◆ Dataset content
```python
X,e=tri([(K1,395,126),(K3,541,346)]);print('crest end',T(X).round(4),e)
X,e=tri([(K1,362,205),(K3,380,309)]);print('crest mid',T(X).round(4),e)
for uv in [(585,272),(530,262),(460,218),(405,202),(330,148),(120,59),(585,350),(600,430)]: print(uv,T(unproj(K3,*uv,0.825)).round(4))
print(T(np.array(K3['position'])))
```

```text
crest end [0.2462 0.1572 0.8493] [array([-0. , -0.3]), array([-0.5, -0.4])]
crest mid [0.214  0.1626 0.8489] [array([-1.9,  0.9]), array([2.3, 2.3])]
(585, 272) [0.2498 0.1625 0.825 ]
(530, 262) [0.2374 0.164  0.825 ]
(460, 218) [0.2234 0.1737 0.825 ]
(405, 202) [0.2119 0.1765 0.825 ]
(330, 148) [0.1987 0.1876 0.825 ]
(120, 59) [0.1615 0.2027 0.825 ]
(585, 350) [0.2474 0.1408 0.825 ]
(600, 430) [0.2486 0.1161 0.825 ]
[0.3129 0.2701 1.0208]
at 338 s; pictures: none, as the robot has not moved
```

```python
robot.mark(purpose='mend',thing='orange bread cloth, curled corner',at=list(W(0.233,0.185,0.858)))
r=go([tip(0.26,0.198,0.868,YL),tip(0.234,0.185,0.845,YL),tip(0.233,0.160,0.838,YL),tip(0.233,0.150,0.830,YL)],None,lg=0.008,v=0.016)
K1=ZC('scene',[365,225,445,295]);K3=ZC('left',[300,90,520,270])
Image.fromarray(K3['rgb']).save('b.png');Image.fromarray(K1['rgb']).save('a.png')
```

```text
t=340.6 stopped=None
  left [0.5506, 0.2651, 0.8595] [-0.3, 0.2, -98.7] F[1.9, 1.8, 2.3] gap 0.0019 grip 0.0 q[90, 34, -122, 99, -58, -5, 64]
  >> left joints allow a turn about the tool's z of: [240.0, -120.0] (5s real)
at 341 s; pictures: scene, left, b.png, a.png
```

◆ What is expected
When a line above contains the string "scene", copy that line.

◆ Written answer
K1=ZC('scene',[365,225,445,295]);K3=ZC('left',[300,90,520,270])
at 341 s; pictures: scene, left, b.png, a.png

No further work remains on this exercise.